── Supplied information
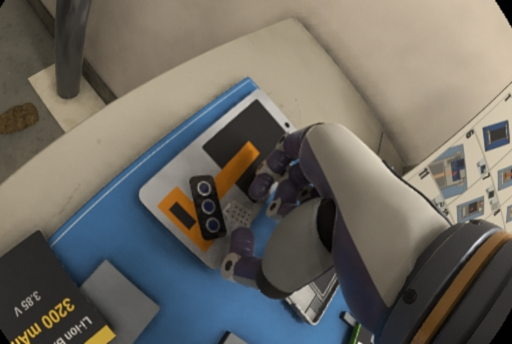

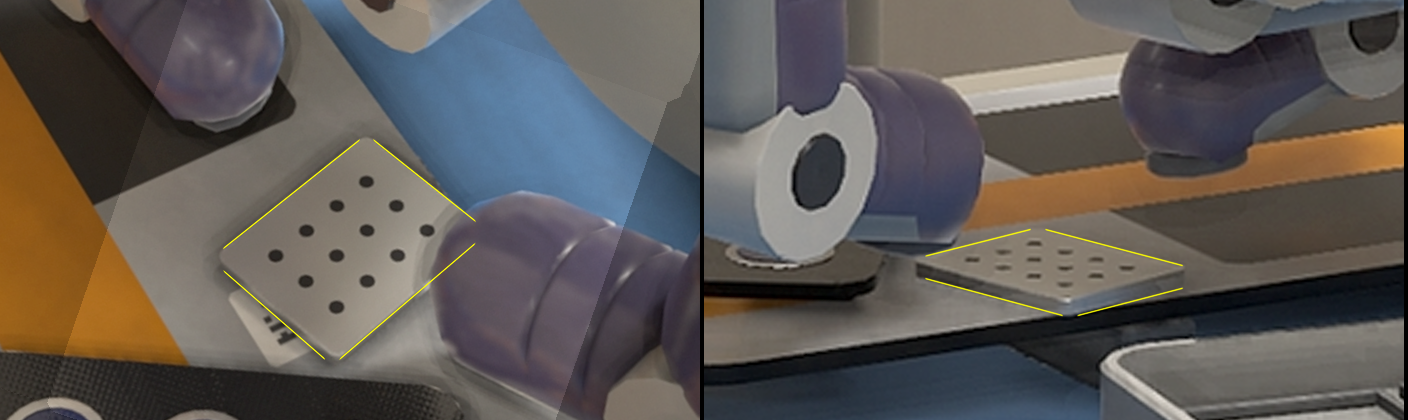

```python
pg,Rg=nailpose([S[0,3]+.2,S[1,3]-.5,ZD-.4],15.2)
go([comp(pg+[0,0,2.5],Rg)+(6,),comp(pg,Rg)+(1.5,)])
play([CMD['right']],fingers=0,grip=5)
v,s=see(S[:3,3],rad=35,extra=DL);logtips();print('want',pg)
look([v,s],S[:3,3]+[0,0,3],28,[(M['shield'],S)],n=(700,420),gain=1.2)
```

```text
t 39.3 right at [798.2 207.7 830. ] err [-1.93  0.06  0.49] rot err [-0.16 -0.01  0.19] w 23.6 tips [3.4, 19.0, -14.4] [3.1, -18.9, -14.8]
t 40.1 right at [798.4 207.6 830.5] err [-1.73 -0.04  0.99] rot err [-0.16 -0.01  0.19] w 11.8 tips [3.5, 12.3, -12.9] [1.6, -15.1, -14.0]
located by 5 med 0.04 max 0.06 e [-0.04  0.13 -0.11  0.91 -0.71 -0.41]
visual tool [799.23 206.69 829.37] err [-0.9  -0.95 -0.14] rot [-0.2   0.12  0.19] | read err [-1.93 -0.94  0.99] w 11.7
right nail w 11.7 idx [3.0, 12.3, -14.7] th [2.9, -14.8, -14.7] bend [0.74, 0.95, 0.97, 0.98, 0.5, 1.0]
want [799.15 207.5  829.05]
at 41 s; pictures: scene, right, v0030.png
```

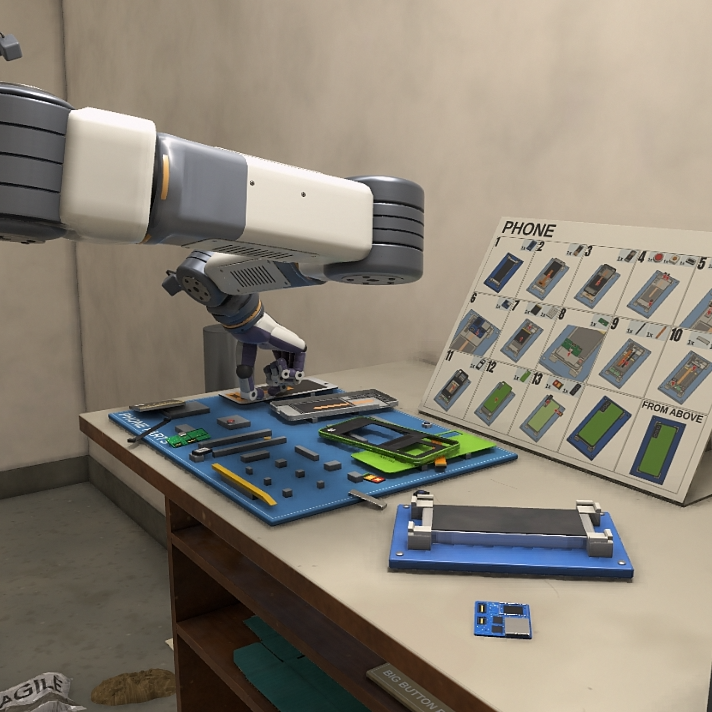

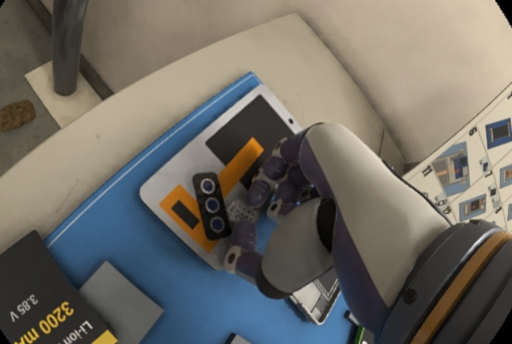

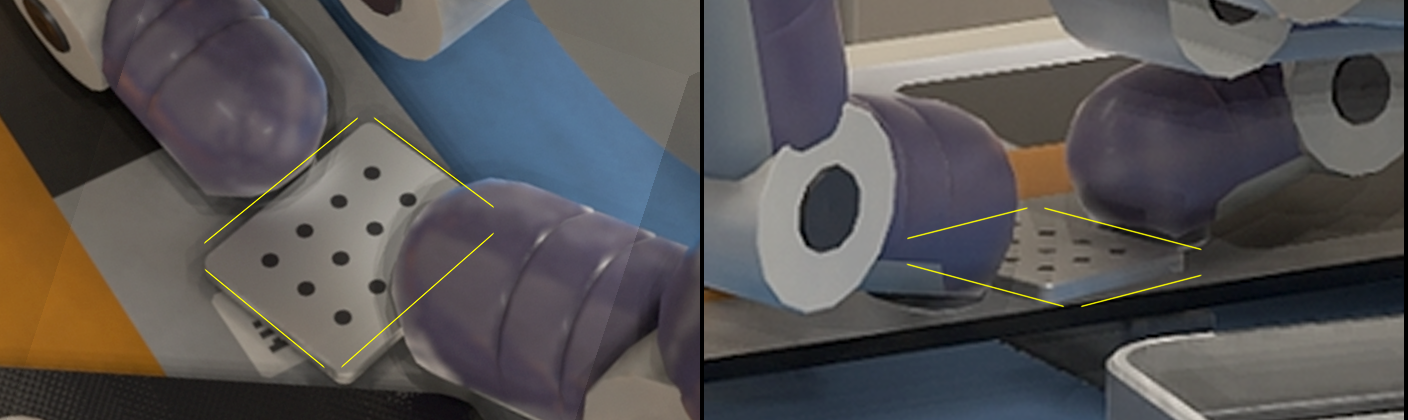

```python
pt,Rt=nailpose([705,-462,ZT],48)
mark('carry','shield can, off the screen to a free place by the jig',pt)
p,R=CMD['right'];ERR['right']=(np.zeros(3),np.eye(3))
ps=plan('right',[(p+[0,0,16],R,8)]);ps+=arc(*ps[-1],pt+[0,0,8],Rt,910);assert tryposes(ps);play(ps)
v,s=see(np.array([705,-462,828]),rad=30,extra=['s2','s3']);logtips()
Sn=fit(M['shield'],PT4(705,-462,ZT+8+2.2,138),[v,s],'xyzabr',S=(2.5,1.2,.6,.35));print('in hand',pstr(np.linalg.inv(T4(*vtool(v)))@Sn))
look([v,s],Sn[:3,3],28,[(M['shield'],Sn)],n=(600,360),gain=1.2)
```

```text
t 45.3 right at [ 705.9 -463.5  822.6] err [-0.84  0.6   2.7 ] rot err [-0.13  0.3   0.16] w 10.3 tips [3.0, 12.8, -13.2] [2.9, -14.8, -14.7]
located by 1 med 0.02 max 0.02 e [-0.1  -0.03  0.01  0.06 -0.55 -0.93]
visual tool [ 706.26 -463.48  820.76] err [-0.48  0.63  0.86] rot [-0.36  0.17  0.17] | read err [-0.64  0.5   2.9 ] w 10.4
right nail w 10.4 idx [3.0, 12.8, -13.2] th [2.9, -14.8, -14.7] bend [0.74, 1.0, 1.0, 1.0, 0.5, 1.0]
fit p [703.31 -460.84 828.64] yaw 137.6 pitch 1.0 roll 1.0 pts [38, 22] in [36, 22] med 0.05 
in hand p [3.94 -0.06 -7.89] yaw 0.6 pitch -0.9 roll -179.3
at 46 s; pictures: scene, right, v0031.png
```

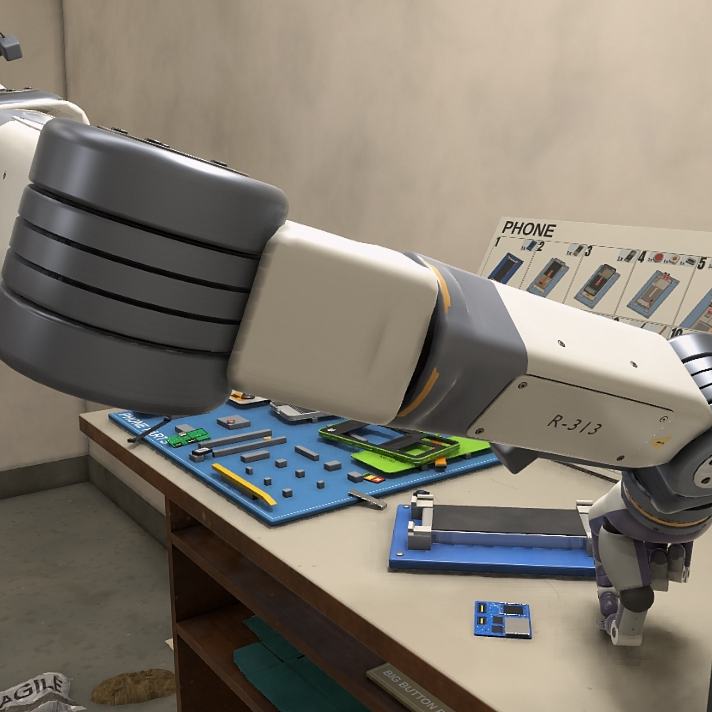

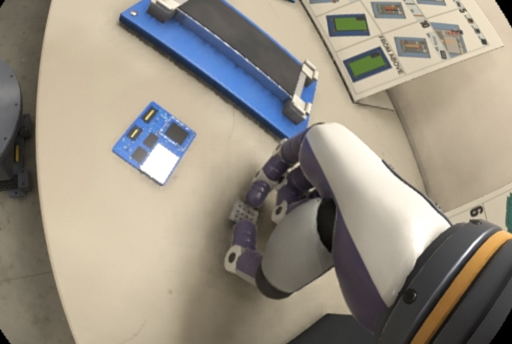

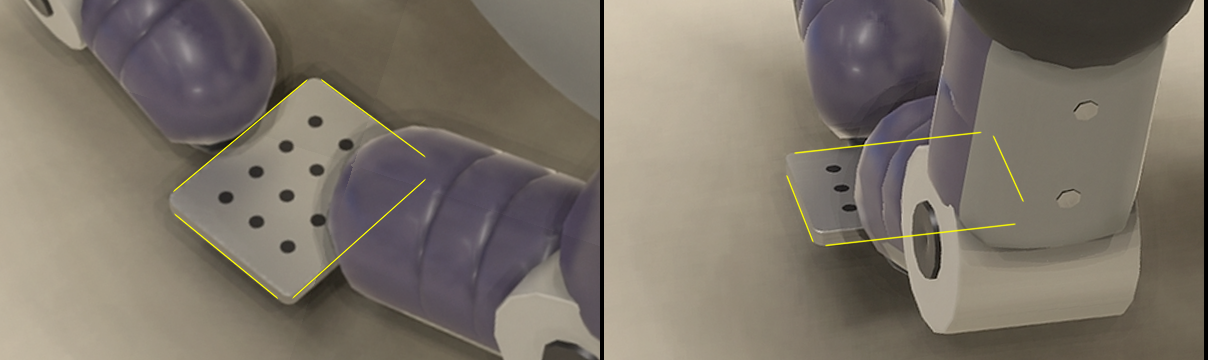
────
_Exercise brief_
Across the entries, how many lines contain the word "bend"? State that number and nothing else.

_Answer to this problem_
2